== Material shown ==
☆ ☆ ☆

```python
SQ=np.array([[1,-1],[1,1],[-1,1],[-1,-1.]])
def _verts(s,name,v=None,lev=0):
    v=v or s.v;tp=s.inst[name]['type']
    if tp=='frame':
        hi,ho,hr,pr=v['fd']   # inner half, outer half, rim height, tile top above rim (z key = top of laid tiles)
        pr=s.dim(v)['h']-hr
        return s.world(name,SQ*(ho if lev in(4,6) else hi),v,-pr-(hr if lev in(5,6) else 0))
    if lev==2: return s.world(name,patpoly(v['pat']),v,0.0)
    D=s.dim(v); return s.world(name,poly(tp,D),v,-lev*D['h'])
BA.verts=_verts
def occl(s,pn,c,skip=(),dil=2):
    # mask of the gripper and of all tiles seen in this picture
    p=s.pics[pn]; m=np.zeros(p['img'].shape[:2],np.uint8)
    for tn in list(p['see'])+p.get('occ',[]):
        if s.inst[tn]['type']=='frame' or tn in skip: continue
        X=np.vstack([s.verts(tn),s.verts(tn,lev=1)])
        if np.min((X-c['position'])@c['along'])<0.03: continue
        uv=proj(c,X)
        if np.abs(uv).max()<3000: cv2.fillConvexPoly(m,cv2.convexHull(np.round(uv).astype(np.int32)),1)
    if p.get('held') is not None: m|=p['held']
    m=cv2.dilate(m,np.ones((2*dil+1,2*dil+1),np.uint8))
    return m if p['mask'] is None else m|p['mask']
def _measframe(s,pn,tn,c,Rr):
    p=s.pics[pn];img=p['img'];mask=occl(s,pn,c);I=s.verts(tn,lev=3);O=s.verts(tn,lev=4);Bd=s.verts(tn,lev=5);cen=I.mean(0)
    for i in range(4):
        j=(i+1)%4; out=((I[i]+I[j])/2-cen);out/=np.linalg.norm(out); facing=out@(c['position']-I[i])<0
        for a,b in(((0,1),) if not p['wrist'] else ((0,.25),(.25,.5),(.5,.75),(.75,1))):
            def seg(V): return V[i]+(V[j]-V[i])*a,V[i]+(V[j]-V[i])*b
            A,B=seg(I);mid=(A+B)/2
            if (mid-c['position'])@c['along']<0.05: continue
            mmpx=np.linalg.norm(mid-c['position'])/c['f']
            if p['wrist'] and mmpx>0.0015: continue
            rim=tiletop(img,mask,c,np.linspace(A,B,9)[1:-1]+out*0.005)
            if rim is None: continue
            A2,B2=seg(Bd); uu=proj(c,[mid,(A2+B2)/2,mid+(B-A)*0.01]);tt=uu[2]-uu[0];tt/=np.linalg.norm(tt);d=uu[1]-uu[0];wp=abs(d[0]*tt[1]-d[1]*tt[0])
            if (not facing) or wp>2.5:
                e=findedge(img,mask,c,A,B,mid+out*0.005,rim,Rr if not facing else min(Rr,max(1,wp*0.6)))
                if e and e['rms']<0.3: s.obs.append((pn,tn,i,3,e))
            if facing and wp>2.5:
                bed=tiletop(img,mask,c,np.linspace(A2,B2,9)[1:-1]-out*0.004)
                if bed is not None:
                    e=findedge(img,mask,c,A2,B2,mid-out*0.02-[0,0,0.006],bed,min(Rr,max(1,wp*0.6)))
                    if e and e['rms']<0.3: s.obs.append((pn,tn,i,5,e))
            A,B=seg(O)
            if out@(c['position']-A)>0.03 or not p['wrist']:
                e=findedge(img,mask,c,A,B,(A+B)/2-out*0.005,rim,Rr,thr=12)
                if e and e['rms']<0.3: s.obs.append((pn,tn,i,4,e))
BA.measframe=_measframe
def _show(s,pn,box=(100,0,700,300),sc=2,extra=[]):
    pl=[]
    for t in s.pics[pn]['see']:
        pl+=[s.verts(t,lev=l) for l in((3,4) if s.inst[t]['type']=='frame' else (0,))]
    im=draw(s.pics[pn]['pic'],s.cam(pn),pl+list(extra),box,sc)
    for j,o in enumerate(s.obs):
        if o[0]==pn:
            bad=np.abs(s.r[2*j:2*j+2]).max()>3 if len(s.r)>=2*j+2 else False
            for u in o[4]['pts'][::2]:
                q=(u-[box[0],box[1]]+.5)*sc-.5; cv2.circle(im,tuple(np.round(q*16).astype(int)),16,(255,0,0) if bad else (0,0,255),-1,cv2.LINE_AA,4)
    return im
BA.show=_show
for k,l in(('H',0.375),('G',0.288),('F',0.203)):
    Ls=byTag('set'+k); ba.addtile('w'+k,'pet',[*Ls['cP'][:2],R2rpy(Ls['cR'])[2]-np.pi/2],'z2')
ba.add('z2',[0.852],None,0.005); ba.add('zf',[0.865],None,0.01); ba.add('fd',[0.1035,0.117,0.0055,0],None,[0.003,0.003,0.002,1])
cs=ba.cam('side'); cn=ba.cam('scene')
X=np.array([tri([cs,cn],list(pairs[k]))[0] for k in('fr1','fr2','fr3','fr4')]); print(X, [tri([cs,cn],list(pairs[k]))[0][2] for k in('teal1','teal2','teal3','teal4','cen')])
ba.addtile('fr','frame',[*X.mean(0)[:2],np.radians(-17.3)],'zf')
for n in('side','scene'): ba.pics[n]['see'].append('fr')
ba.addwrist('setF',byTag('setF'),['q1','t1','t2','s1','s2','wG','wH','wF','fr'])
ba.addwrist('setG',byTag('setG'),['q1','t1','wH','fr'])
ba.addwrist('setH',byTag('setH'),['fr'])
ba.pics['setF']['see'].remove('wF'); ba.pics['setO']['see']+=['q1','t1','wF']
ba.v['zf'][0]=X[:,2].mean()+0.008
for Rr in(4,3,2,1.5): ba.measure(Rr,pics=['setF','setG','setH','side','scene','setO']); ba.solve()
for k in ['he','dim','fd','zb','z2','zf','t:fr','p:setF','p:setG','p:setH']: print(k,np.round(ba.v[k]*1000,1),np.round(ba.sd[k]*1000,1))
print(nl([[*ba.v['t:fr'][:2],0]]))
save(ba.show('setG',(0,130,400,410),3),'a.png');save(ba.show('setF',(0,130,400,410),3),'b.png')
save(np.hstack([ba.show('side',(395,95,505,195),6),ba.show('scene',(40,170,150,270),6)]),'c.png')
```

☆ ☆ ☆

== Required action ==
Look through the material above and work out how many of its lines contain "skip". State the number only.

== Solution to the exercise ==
2